Рыков много путешествовал по стране — как правило, это были не триумфальные поездки «высшего должностного лица», а рабочие командировки по самым проблемным краям. Он в 1924–1928 годах неизменно бывал там, где не ладились дела с урожаем, где возникала угроза голода, там, где нужно было подтолкнуть строителей или нерадивых инженеров. В то время в личном общении Рыкова отличал налет «профессорских» манер, которые иногда воспринимались как нечто «старорежимное». Конечно, для профессионального революционера это удивительно. Не имея университетского образования, он перенял стиль поведения старой интеллигенции. В какой-то момент даже пристрастие Рыкова к традиционным рукопожатиям стало казаться чем-то странным, устаревшим. В радикальной борьбе за гигиену, которая развернулась в СССР, тогдашние радикалы пустили в ход «большие батальоны» пропаганды. На некоторое время поцелуи и рукопожатия стали казаться чем-то чуть ли не антисоветским и даже «мракобесным» — почти как целование икон. А Рыков, где бы ни появлялся, неизменно пожимал руки товарищам — невзирая на эпидемии гриппа, которые время от времени разгорались в СССР. Особенно сильной пропаганда гигиены была в детской среде. Одно из правил пионеров 1920-х годов гласило: «Пионер никому не подает руки. Для приветствия у него есть „салют пионеров“, а через рукопожатие можно передать заболевание». Рыков с усмешкой относился к такому «левачеству». В 1926 году в журнале «Советское фото» появилась замечательная работа фотохудожника С. Краснощекого «Пионер руки не подает». Рыков протягивает руку мальчишке в белой рубашонке, а тот стоит, как столб, и не отвечает. В стране все еще лютовали эпидемии тифа и холеры, и отказ от рукопожатий должен был снизить количество заболевших. Гигиена становилась стилем жизни — ее, как мог, насаждал и Рыков. Но в этом юмористическом сюжете он, будучи в расцвете силы и славы, играл роль незадачливого взрослого, который не успевает за прогрессом и не во всем понимает мудрого пионера. Рыков прямо или косвенно дал санкцию на такой сюжетец. Он в глубине души не обюрократился, отчасти так навсегда и остался лихим, хотя и постаревшим, недоучившимся студентом и бунтарем. Впрочем, как и большинство руководителей СССР в то время — правда, на разные лады, в зависимости от характера. Долго им пришлось привыкать и к личной охране, и к тем стенам, которые закрывали их мирок от большой жизни, пестрой и разлаженной.

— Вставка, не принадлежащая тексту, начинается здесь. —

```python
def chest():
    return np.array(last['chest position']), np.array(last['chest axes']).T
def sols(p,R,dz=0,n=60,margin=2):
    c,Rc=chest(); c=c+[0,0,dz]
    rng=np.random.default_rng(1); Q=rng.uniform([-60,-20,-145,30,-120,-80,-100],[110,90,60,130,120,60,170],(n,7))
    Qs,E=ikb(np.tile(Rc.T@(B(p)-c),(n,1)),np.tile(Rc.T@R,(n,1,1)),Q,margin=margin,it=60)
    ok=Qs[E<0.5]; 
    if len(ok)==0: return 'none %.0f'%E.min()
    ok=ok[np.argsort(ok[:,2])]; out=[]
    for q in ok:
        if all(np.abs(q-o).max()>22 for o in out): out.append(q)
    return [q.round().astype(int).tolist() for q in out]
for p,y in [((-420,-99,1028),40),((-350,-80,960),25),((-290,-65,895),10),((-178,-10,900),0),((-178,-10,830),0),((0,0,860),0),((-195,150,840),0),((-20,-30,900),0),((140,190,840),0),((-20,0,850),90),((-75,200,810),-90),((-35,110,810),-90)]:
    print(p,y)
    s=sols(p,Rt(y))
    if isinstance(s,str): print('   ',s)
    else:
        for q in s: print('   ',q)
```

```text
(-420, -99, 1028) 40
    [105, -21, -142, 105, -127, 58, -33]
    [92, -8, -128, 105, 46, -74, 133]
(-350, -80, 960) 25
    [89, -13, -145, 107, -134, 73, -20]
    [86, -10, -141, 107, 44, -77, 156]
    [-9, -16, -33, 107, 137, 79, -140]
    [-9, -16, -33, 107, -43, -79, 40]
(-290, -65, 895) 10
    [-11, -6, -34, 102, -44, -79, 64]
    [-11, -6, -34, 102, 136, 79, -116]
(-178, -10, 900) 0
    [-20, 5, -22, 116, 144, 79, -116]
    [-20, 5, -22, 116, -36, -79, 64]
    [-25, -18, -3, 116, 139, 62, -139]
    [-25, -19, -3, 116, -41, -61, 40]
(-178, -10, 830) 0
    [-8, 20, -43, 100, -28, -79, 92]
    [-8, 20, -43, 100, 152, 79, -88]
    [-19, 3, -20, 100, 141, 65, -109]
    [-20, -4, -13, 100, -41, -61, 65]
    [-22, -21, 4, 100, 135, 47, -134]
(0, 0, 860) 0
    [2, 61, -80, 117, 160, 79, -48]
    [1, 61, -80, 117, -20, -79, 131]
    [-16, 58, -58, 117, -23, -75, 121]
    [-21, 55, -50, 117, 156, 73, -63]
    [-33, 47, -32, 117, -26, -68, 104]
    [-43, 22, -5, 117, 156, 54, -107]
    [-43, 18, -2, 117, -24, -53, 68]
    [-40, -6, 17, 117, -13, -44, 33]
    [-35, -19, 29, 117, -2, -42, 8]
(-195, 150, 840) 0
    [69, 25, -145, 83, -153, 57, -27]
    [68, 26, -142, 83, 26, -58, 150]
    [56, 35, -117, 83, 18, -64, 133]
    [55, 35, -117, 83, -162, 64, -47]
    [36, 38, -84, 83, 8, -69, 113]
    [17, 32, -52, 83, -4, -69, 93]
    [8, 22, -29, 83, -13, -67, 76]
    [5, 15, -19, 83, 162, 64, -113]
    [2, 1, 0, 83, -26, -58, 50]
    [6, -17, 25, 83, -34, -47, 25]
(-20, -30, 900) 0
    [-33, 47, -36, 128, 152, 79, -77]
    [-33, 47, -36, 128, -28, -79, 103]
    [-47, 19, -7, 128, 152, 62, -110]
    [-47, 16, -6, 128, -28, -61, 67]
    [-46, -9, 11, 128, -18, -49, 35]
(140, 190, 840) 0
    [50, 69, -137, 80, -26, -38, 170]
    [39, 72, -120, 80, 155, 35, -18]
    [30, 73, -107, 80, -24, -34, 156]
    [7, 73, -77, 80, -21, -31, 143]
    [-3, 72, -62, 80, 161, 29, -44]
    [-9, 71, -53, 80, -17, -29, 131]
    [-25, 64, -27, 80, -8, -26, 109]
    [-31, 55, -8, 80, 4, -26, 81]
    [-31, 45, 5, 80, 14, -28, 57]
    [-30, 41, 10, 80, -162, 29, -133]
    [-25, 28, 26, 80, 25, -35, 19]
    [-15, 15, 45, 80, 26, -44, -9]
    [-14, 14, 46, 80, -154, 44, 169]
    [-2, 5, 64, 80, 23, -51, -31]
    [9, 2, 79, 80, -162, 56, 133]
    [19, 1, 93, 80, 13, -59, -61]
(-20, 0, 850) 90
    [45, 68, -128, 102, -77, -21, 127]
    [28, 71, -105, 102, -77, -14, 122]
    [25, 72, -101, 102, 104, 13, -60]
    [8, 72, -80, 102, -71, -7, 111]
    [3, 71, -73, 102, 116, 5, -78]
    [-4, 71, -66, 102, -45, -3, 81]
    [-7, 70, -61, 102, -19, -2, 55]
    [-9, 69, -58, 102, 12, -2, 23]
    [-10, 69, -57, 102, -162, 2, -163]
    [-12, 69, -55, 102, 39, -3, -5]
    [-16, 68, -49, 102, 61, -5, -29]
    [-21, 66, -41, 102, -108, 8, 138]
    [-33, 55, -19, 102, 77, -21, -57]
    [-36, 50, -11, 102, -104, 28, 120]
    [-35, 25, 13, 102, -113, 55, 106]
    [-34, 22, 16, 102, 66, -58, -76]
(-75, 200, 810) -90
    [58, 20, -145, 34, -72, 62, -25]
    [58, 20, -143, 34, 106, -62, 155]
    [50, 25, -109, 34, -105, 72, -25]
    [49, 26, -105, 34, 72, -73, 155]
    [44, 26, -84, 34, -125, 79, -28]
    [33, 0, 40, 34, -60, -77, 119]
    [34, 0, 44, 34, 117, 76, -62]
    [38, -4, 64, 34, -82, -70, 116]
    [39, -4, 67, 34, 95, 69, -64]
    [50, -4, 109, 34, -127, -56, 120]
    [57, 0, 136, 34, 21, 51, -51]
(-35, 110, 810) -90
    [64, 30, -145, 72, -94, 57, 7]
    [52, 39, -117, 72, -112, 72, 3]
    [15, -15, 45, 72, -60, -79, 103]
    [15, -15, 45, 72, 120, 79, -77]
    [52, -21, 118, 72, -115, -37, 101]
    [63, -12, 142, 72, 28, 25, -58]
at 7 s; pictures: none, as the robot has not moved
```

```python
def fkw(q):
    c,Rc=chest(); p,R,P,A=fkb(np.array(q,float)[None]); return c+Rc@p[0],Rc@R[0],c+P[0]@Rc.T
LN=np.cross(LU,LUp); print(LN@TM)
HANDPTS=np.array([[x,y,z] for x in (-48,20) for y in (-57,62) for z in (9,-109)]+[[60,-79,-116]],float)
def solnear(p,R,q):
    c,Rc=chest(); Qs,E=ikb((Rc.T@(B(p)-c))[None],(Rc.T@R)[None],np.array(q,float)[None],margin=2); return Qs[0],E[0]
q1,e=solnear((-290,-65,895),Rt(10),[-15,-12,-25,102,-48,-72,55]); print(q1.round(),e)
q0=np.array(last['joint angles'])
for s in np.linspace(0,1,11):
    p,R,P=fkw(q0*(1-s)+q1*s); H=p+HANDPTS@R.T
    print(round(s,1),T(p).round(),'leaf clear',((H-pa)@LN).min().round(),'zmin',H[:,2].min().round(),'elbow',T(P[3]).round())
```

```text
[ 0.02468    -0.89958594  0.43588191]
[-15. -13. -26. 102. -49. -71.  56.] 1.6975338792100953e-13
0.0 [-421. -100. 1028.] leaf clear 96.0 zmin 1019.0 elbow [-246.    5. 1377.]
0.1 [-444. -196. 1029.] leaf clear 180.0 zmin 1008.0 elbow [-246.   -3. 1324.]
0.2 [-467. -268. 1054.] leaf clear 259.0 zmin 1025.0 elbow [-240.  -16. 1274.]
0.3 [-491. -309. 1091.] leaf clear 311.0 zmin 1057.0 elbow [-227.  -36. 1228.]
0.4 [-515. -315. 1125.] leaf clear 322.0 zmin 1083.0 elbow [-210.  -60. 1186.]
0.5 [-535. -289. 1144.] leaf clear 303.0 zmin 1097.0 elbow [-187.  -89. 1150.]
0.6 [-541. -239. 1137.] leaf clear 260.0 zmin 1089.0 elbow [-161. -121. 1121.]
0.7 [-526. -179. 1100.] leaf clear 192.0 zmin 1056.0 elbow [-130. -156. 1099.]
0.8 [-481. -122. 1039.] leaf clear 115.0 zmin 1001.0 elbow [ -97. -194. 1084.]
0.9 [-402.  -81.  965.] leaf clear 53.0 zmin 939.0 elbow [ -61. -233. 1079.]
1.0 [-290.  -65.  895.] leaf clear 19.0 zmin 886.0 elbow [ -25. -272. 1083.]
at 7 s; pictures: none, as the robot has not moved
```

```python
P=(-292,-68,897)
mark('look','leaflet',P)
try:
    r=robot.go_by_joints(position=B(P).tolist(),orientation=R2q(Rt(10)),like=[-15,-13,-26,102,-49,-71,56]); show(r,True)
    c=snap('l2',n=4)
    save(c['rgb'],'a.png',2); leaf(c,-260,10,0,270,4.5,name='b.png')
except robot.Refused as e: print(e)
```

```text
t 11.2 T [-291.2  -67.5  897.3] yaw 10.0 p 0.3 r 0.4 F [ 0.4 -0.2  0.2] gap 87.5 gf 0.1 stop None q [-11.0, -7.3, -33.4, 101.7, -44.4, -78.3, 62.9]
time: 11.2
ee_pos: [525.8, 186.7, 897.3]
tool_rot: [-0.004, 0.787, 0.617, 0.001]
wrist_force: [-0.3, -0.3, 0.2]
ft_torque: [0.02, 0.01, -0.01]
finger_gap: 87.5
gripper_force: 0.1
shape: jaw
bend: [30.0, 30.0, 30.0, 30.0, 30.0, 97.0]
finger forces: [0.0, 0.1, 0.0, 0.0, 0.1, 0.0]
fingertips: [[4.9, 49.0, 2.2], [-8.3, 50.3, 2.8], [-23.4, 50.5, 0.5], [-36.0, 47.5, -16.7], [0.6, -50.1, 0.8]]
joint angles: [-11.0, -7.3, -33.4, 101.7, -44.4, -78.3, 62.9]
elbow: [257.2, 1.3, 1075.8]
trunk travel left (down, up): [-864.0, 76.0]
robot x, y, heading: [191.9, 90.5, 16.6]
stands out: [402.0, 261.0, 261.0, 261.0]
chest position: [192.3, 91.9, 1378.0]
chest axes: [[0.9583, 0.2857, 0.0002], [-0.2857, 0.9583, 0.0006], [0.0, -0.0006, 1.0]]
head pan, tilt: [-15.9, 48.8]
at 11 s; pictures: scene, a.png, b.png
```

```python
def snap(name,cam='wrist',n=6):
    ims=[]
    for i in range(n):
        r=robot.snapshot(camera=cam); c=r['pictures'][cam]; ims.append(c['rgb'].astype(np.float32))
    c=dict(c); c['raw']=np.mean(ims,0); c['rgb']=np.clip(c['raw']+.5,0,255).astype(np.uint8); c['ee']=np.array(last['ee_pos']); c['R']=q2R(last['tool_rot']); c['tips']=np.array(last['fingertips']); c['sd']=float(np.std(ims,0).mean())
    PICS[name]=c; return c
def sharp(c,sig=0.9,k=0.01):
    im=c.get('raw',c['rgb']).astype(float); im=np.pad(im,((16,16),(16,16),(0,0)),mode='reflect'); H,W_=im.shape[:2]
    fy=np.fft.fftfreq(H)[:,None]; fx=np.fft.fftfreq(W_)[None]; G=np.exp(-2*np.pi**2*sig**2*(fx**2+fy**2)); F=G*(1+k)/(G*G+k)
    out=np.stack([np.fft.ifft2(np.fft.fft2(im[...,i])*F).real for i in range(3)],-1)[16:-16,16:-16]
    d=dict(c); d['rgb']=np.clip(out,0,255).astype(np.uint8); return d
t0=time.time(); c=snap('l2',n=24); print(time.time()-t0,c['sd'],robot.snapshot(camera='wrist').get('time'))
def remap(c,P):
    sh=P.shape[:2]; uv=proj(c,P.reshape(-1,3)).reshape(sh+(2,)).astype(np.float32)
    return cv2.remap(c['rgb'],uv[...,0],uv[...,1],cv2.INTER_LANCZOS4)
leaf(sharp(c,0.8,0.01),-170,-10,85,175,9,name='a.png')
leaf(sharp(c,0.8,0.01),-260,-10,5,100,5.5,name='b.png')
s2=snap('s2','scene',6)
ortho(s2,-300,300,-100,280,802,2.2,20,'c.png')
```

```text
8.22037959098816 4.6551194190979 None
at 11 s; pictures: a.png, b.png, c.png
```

Снимок стал знаменитым: он демонстрировался на выставке 1928 года «Советская фотография за 10 лет» и получил почетную награду: «За разносторонность, владение условиями съемки, жизненность и документальность снимков».
Несколько раньше не менее известной стала фотография, размещенная на обложке 22-го номера журнала «Огонек» за 1924 год: Рыков и Дзержинский — два главных советских хозяйственника — готовы к размашистому рукопожатию. Как гласит подпись, «прощаются после заседания». Такие изображения, несомненно, утепляли образы советских руководителей, превращали их в своеобразных «родственников» читающей аудитории. Показательно, что и в этом случае Рыков пропагандировал этикет рукопожатия. Кстати, и одет он, в отличие от аскета Дзержинского, по-джентльменски, в элегантной брючной паре, при галстуке. Рыков считал ниже своего достоинства подстраиваться под некий эффектный полувоенный лихой стиль, изначальным законодателем которого, кстати, был не большевик, а правый эсер, «любовник революции» Александр Керенский. Человек, над которым в Советском Союзе было принято по меньшей мере смеяться. А Ленин, как и Рыков, предпочитал скромную элегантность. Недорогие, но добротные костюмы, галстуки, пальто. Изменять этому стилю Рыков не стал. По элегантности в советской верхушке его превосходил только Георгий Чичерин — но тому, как дипломату и знатоку Моцарта, это полагалось по штату.
Рыков за работой. Рисунок Анны Леон
Чуть позже Рыков стал держаться несколько проще, в разговорах и докладах чаще вворачивал пословицы и поговорки, обращался к примерам из жизни, которые не требуют пояснений. Он умел меняться. Правда, элегантному (хотя и не франтоватому!) стилю в одежде не изменил.
Как еще граждане СССР узнавали о своем председателе Совнаркома? Конечно, помогали журналисты. Бойких и талантливых в этом отряде в те годы хватало. Они не боялись критиковать правительство за экономические неурядицы (правда, фамилию предсовнаркома при этом если и вворачивали в текст, то с уважением), но занимались и пропагандой, открывая перед читателями человеческий облик лидера — несколько приукрашенный и утепленный. Работали они профессионально и, думается, искренне: вносили свой вклад в укрепление революционной власти, в строительство «нового мира». Романтическая задача!